Мастерс нашёл Г.М. в библиотеке, в домашних тапочках, с ногами на столе, погрузившимся в забавный анекдот о братьях Дэвенпорт и используемом ими пантографном захвате в середине восьмидесятых. Глаза его были закрыты, пока он не закончил. Затем на редкость злобно воззрился на Мастерса и, отказавшись от попыток диктовать, спросил:

— Ну? Есть новости?

Лицо Мастерса было очень угрюмым.

— Уйма, — заверил его старший инспектор. — Миссис Фэйн гораздо лучше, она уже в состоянии реагировать на окружающий мир. И это очень хорошо. Потому что я почти готов признать, что в этом деле Полли Аллен что-то есть.

— Ага!

Мастерс, хотя изменившийся цвет лица выдавал его истинные мысли, был осторожен.

— Мы не можем на это полагаться, — предупредил он. — Ещё не можем. Хотя я всё равно вытяну всю правду из миссис Фэйн сегодня или провалиться мне на этом месте. Но мы с Агнью говорили с парой людей, которые знают — или знали — Полли Аллен.

— Хорошо. Она была лакомым кусочком?

Мастерс выложил блокнот на стол.

— Если вы имеете в виду её род занятий, то нет. Ни на грамм!

— Ух ты! Это очень интересно.

— Она болталась по разным барам, это правда. И позволяла кому угодно заказать ей выпивку. Но была очень... разборчива. Тянулась к молоденьким и не задумывалась о деньгах. Выглядит неправдоподобно, но что имеем, то имеем. Такая себе леди в миниатюре.

— Чем она зарабатывала на жизнь?

Мастерс нахмурился.

— Никто толком не знает. У неё не было... тех, кого называют приятелями. Просто пара знакомств в стиле "привет, что за ужасная погода, не так ли?". Она рассказывала, что выступала на сцене...

— На сцене? Где именно?

— Этого она не говорила. Выходит как-то таинственно и загадочно. Мы можем поискать её через театральные агентства, если вы думаете, что это принесёт пользу. У меня есть её снимок.

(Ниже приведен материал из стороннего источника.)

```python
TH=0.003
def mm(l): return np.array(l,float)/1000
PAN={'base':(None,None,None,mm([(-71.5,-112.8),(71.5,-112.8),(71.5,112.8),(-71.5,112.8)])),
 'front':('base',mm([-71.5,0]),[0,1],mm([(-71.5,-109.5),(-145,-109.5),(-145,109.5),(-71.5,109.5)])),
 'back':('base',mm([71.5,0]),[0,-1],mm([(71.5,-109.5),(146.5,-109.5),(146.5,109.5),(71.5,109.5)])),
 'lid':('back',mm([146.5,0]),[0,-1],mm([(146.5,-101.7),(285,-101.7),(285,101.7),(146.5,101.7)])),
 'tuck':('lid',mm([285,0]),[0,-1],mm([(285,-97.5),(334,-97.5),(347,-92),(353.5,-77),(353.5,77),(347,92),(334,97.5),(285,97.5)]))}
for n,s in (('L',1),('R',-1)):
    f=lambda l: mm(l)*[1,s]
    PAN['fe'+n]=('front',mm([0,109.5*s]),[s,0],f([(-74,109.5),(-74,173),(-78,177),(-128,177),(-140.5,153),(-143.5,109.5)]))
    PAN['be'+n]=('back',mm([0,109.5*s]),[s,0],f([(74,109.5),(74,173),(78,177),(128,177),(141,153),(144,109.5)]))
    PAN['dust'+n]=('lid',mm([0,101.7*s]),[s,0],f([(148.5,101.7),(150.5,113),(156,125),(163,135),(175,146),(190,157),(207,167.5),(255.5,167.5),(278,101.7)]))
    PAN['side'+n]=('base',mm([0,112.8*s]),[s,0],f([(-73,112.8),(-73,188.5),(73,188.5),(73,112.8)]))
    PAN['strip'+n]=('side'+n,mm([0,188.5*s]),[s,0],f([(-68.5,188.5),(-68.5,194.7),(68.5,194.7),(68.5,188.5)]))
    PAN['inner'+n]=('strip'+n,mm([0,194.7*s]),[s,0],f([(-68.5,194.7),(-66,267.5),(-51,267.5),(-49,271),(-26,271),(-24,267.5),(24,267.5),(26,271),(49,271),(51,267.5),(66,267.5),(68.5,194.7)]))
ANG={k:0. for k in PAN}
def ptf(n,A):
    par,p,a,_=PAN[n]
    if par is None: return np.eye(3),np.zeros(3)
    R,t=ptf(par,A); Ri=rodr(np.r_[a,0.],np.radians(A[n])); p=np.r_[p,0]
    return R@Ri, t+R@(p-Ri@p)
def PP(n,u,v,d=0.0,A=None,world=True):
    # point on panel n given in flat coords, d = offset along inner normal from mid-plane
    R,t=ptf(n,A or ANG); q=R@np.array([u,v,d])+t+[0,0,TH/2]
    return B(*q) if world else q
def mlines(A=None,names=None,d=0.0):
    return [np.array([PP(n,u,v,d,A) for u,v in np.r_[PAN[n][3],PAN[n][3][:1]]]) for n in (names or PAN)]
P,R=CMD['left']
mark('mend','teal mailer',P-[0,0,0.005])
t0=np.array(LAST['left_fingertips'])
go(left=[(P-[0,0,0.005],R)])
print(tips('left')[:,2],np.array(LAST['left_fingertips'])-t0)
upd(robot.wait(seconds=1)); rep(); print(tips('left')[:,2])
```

Из глубин блокнота Мастерс достал небольшую фотографию. Г.М. убрал ноги со стола и посмотрел на неё. Мастерс и Кортни глядели ему через плечо.

Снимок был сделан на пляже. На нём была изображена стройная девушка лет девятнадцати в чрезвычайно открытом купальном костюме в цветочек. Она стояла на людном пляже, улыбаясь, и вскидывала руки вверх, будто собираясь поймать пляжный мяч. Сильное солнце и чёткий фотоаппарат подчёркивали каждую деталь: сверкающие тёмные волосы, пухлые губы, закруглённый нос.